SINGAPORE (Nov 25): Dean Brettschneider — baker, cook and author — is dashing across the road between his flagship café, Baker & Cook, and his baking school, both located in the quiet neighbourhood of Greenwood. Dressed in his baker’s uniform at first (he had been teaching a class), he rushes off after a quick hello and a firm handshake, and returns shortly after for the interview with Options dressed in jeans and a checkered shirt.
We get the impression that Brettschneider is, first, a busy man and, second, one who does not like to waste time. As we sit outside his café, his bright blue eyes are laser-sharp, and he is brisk and concise with his words; in fact, we later learn that words are not the only thing he is loath to waste.
One of the most celebrated bakers and chefs to hail from New Zealand, Brettschneider boasts numerous professional achievements. At 16, he began an apprenticeship at the award-winning Rangiora Bakery in his hometown, winning the NZ Apprentice of the Year award soon after, before working in Europe, where he gained experience in numerous notable hotels, fine-dining restaurants, artisan bakeries and even stints with supermarket chains such as Tesco.
He moved on to R&D, then ran his own craft bakery, wrote several award-winning books, appeared on TV in highly popular baking shows and worked for some of the biggest companies in the food industry before settling in Singapore in 2011, where he has been mostly based ever since he opened the doors to his global bakery chain. Indeed, his long list of professional achievements would take far more than one newspaper article to describe.
Yet, when asked about his personal journey, he immediately starts with his grandmother, who taught him how to bake and sparked his lifelong love for food. “Like a lot of people, I learnt a lot about baking from my grandmother — baking and making cakes for the community and the family. But I found that I particularly gravitated to food,” he recalls. “I chose home economics over woodshop in school; I just fell in love with the why and the how. It wasn’t about baking scones or sourdough or cakes because baking those days was more casual, it was more conservative. In those days, biscuits were biscuits and cookies were cookies.”
Brettschneider found he took to baking easily. “I have an inquisitive mind and, as a young apprentice, I’d ask, ‘Why’d you put the salt in there’ and the old guys would go ‘Shut up, Dean, stop asking all these questions’,” he jokes. However, he was never quite satisfied and was always restless.
“Again, I was just kind of thirsty for information and knowledge, and whatever I was trying to do, I was always trying to gain skills,” he adds. It was this thirst for new skills that made him explore the science behind baking — how to keep it on the shelf for six months, for example, or experimenting with textures, flavours and structures of bread.
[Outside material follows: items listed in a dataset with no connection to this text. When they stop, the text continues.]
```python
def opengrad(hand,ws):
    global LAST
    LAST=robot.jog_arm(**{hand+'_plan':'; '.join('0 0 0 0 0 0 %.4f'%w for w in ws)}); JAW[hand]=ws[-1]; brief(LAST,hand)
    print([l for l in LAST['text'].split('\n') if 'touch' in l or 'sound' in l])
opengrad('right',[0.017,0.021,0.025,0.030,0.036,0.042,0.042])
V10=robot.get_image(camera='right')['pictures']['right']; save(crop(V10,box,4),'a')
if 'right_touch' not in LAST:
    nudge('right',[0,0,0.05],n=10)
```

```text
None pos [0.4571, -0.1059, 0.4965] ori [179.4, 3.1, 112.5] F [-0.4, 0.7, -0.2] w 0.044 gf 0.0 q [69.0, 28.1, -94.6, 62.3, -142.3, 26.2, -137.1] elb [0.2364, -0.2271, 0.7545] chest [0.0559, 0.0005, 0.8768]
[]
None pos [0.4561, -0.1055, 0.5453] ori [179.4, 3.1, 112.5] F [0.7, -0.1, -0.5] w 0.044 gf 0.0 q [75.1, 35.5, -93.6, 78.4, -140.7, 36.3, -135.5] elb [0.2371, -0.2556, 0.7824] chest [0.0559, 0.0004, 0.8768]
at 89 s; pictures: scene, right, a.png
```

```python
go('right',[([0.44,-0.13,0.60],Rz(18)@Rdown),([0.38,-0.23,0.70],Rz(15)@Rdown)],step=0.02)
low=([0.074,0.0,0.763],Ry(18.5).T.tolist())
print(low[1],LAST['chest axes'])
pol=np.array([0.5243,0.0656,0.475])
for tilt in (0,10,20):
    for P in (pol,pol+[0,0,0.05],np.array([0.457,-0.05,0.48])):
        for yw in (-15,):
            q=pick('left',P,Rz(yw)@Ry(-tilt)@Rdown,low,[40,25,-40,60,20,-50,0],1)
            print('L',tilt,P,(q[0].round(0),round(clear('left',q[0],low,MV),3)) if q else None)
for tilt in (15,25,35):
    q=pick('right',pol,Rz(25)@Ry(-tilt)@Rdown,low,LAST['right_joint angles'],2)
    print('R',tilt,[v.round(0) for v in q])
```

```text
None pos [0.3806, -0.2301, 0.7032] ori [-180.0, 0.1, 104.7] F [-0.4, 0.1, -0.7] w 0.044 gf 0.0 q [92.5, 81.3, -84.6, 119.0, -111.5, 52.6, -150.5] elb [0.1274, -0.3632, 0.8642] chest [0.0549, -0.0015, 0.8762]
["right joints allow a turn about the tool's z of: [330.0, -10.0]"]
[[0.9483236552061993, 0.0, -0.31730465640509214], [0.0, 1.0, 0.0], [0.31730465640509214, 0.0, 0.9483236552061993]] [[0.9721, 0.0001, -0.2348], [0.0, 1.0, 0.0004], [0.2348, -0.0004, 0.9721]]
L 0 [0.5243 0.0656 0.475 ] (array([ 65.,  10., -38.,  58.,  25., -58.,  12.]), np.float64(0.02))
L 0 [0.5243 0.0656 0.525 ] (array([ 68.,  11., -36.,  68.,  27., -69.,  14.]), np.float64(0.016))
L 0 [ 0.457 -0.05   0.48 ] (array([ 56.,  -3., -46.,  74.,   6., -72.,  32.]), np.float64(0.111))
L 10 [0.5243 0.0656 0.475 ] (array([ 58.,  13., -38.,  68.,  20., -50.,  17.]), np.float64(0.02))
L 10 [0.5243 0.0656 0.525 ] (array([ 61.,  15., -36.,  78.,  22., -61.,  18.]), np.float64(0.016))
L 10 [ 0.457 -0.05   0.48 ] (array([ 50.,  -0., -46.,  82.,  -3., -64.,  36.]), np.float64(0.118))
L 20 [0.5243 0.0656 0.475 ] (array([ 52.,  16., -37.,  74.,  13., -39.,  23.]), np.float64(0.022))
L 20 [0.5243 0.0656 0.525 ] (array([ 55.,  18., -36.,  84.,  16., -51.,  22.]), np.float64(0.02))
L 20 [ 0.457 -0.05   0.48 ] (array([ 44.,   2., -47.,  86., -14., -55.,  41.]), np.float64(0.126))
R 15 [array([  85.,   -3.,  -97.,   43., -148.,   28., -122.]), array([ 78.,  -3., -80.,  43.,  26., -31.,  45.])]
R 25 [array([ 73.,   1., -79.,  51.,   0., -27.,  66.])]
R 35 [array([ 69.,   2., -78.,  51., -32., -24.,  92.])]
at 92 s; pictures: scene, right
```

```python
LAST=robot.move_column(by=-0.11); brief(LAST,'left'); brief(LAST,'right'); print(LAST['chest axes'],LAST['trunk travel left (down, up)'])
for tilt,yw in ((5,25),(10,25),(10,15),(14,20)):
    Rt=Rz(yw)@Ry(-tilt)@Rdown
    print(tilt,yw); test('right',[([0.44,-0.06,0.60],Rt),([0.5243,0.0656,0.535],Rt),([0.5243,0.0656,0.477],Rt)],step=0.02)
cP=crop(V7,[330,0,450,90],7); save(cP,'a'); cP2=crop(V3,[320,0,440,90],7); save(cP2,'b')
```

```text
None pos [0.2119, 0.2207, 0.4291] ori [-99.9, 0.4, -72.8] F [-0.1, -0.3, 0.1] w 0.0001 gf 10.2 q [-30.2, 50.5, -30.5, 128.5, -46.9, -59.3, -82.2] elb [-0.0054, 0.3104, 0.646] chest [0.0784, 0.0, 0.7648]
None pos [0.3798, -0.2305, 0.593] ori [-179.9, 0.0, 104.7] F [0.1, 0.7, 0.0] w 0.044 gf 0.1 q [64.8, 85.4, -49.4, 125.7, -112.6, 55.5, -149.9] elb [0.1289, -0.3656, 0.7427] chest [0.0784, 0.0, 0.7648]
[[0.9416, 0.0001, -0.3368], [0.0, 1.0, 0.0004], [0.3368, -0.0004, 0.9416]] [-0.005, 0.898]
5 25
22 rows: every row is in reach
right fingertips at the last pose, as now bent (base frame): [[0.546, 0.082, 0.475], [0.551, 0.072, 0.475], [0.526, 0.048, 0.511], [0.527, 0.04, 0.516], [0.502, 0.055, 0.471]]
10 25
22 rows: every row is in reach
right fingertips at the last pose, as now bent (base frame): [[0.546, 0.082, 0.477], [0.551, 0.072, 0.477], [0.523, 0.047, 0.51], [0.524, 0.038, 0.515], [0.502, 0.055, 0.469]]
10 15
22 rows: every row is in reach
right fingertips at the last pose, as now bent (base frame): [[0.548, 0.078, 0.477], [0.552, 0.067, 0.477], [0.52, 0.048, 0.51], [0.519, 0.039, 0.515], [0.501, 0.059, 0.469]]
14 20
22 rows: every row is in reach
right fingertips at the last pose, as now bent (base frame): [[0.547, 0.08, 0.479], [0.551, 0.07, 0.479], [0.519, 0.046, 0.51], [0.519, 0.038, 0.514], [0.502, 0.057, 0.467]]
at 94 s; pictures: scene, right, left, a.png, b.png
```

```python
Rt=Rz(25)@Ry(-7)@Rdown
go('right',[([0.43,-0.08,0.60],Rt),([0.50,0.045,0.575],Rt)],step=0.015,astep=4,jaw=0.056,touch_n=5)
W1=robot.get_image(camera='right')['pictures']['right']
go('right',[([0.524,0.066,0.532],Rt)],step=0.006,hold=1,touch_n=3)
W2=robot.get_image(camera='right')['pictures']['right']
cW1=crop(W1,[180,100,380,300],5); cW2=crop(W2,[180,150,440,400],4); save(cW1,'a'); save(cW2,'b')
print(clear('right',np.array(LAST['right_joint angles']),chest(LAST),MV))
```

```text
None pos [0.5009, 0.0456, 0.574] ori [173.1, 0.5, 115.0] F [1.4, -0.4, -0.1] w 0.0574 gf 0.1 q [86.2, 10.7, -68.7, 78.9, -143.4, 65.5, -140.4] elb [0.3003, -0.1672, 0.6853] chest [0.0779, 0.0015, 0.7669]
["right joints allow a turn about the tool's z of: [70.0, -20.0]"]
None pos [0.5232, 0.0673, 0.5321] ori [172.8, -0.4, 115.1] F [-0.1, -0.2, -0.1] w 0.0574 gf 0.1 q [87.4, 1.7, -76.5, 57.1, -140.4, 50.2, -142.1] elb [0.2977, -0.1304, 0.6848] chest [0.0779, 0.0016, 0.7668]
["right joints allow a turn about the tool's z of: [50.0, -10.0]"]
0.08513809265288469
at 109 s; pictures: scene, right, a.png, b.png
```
Ultimately, it boiled down to his relentless focus, which carried him through his decades-long career.
“Baking waits for nobody; baking is a constant because you’re baking to open at 7am and it’s tough because you’re baking through the night. Yeast is controlling you while you’re trying to control the yeast. And it’s not being silly to be on your feet for 12 hours; it’s that you’re so busy and multitasking with things in and out of the oven,” he says.
Through it all, Brettschneider learnt that it is not so much about the product, with its textures and flavours, but learning about managing a business, organisational skills as well as relentlessness, focus and passion.
Indeed, it is this same passion and focus that drive his work with The Foodbank Singapore, Baker & Cook’s charity partner since 2018. The Foodbank helps fight hunger and reduces food waste by redistributing non-perishable food items to over 100 beneficiary organisations. Baker & Cook donates not just bread and food, but also time from its employee volunteering and through holding special awareness events.
This is nothing new for him, he says. When he ran his own bakery as a 23-year-old in New Zealand, a local charity used to come to pick up the food to be donated. “I’d rather have waste in my business with common sense. There is always a small degree of waste that’s needed, but I’ve always had an issue with food that’s going into the rubbish,” he says, adding that it has always been important for him to give back in some way.
He also says that he feels a sense of achievement in helping shape the communities wherever there is a Baker & Cook. Noticeably, he says, he has never opened a Baker & Cook in a shopping mall, despite many invitations to do so, and does not plan to. All outlets have so far been in residential neighbourhoods, with the latest in Dempsey, close to the Singapore Botanic Gardens. “I’d never noticed it until I did another interview sometime ago and the journalist said, ‘You’re shaping communities because people are hanging out at your café and in their neighbourhoods’. I’d never thought of it that way.”
Asked what is next for him, Brettschneider says he has had conversations about a new Baker & Cook outlet, and they are considering between two neighbourhoods, though he does not say where. He would like to focus more on his personal pursuits now, as he had a health setback when he ruptured a disc.
“I’ve got a piece of titanium in my back now,” he says. “I’d still be the founder and keep a very close eye on the business, but quite frankly, I’m wanting to spend more time on other projects rather than run the business.” With a twinkle in his eye, he adds, “I have got great people who would also need me to get out of the way.”